Armstrong: "Instead of a savings account earning 0.01% interest, consumers have direct access to 4%+ with a stablecoin".
Coinbase CEO Brian Armstrong has called on U.S. lawmakers to ensure upcoming stablecoin legislation permits consumers to earn interest directly on their digital dollar holdings, in an article published in X on April 1, 2025 .
In a detailed Twitter post, Armstrong argued that while stablecoins have successfully digitized fiat currencies, the inability for average users to access interest generated by the underlying reserves represents a critical missed opportunity for consumers and the broader economy.
"Stablecoins like USDC are backed 1:1 by the dollar. Stablecoin issuers typically hold USD reserve assets in low risk investments like short-term US Treasuries," Armstrong explained. "Interest earned on those investments is typically kept by the issuer."
The Coinbase founder highlighted a stark disparity in the financial system, noting that while the average Federal Funds rate stood at 4.75% in 2024, consumer savings accounts yielded just 0.41% on average, with many offering as little as 0.01%.
"With inflation at ~3% last year, this means consumers had a real loss in purchasing power of 2.5% due to middlemen," Armstrong stated, adding that onchain interest could democratize access to market-rate yields.
The cryptocurrency executive outlined three major beneficiaries of enabling interest-bearing stablecoins:
American consumers would gain access to significantly higher yields on their dollar holdings, potentially exceeding 4% compared to negligible traditional savings rates.
Billions of underbanked individuals worldwide would obtain access to interest-earning U.S. dollars through a system requiring "only a simple internet connection," without branch visits or excessive fees.
The U.S. economy would benefit from stablecoins' growing role as Treasury holders—already exceeding many countries—potentially becoming "the largest treasury holder in a few years" while extending "dollar dominance in an increasingly digital global economy."
Armstrong's comments come as Congress is actively developing new stablecoin legislation under what he described as a "pro-crypto administration." He warned that failure to include provisions for onchain interest could cause the United States to miss out on "billions more USD users and trillions in potential cash flows."
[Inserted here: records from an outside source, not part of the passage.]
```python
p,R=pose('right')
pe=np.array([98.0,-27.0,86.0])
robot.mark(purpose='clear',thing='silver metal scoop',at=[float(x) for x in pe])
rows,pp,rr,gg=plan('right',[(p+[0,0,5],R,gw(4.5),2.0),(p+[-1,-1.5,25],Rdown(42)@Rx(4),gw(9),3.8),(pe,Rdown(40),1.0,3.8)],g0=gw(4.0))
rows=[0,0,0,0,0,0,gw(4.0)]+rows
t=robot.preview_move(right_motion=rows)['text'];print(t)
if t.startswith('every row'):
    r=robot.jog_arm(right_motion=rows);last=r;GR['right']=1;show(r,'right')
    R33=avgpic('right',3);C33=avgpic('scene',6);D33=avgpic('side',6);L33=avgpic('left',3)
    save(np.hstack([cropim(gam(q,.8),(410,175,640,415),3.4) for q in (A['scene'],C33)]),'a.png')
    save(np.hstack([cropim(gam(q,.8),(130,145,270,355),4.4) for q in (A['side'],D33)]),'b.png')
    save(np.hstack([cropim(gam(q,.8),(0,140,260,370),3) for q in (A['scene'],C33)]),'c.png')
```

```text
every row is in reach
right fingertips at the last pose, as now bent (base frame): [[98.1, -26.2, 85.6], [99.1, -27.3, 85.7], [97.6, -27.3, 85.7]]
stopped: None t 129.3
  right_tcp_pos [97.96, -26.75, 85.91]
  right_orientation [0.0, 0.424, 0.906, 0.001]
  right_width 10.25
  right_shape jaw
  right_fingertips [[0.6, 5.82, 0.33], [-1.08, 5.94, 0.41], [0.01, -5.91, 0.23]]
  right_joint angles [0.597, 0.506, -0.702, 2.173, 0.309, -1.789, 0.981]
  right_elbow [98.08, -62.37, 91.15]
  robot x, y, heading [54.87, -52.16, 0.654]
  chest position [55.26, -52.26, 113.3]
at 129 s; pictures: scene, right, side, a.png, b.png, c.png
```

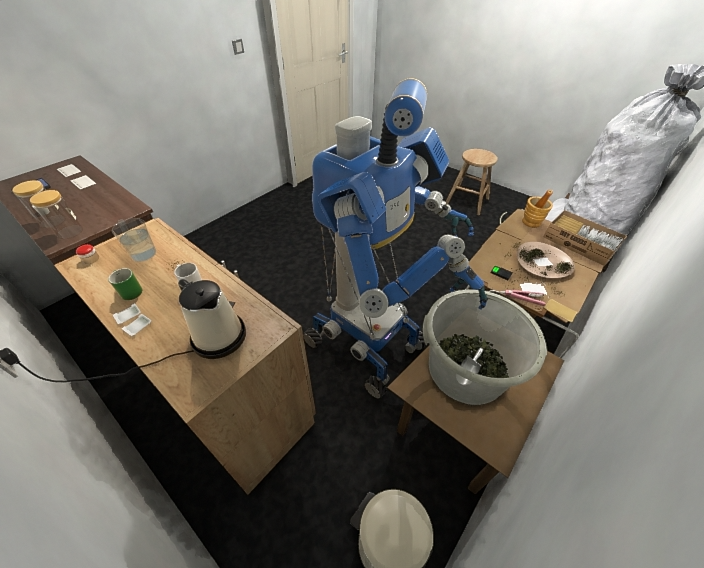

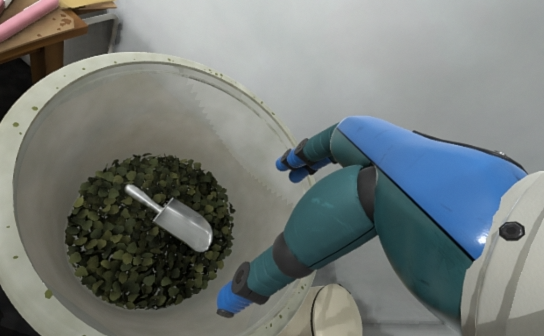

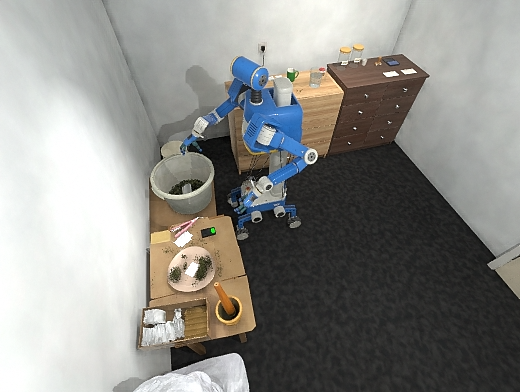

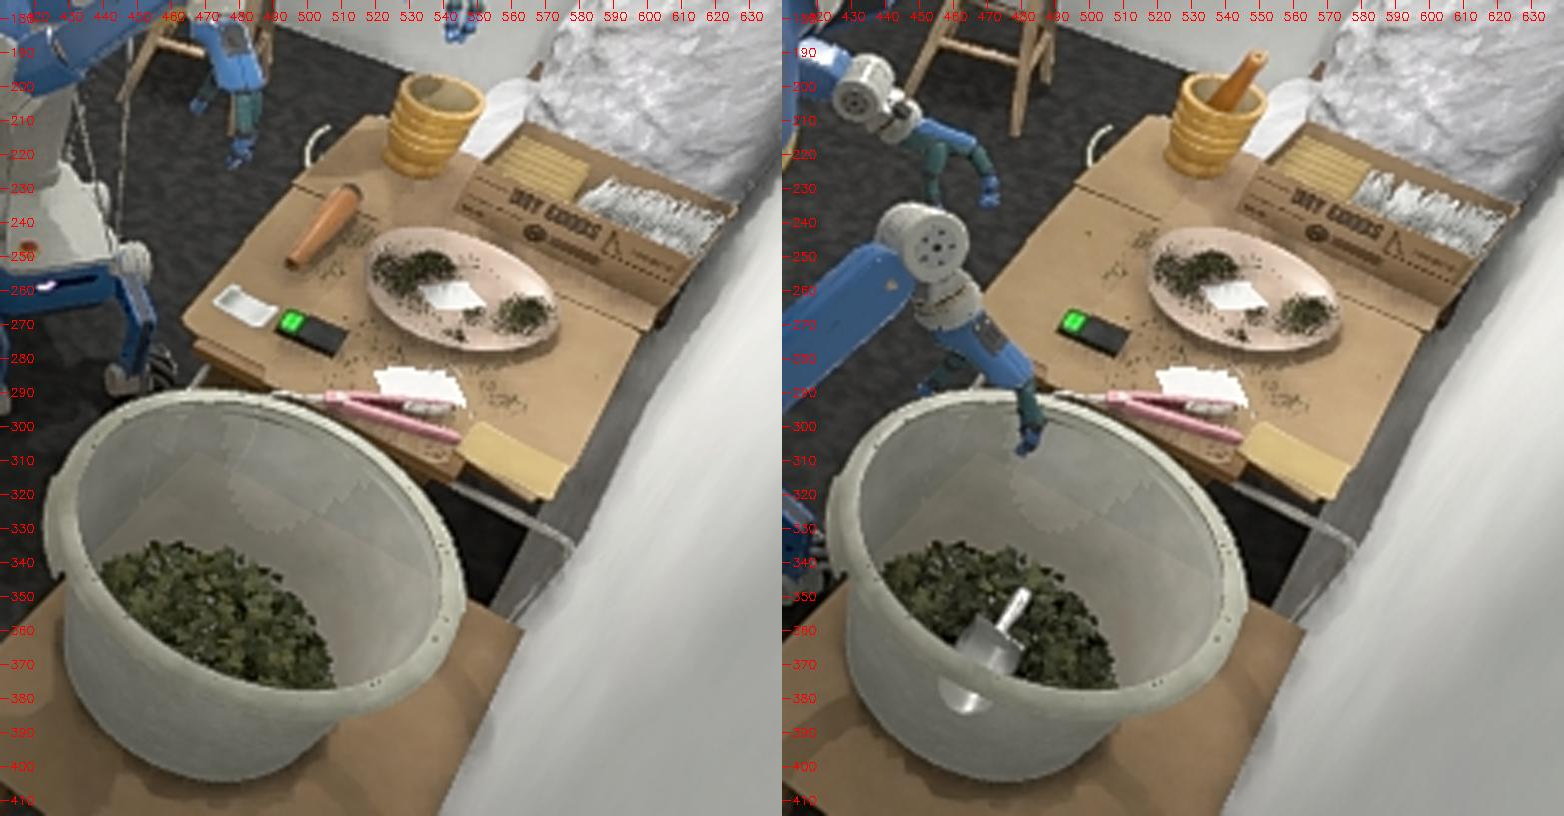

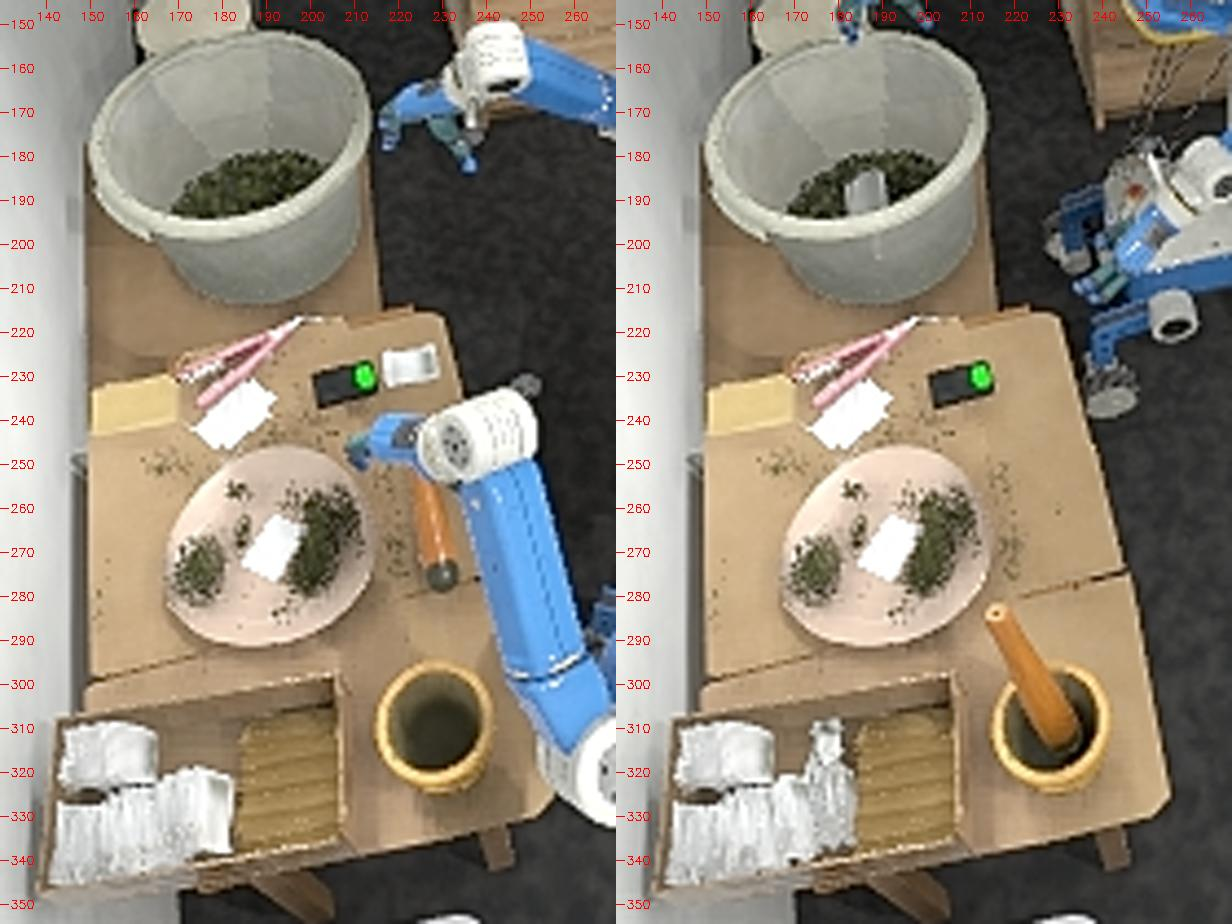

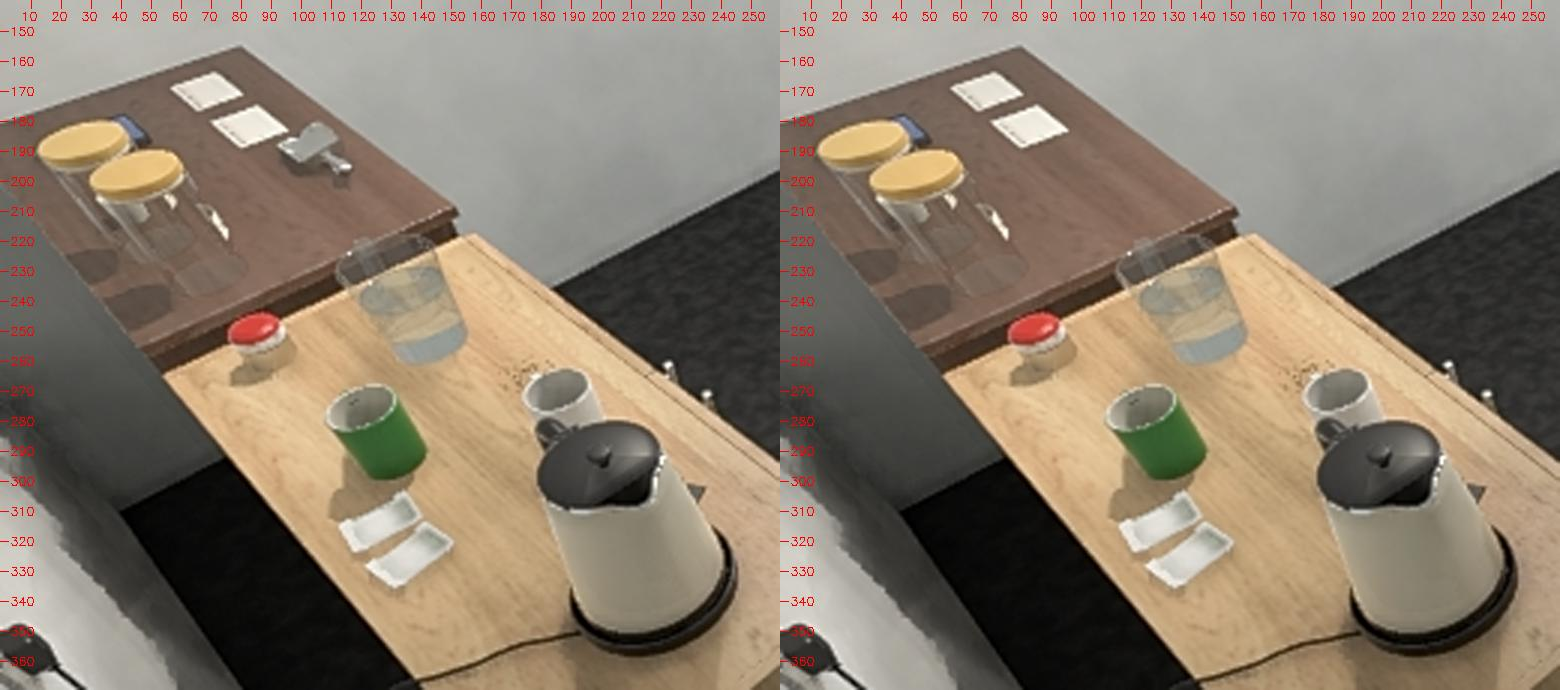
The primary obstacle, according to Armstrong, is that unlike traditional banking products, stablecoins don't currently benefit from exemptions under securities laws that would allow interest payments without "onerous disclosure requirements and tax implications."
"We can choose to level the playing field and ensure these laws pave a way for all regulated stablecoins to deliver interest directly to consumers, the same way a savings or checking account can," Armstrong urged. "Or we can protect an outdated system that pays the average person 0.01% and keeps the lion's share of the interest with the middlemen."
Armstrong concluded that enabling onchain interest would foster innovation and competition while keeping these developments within U.S. jurisdiction, ultimately benefiting consumers.
Market analysts note that Armstrong's push comes amid growing competition in the stablecoin sector and increased regulatory attention to the rapidly expanding market for dollar-backed digital currencies.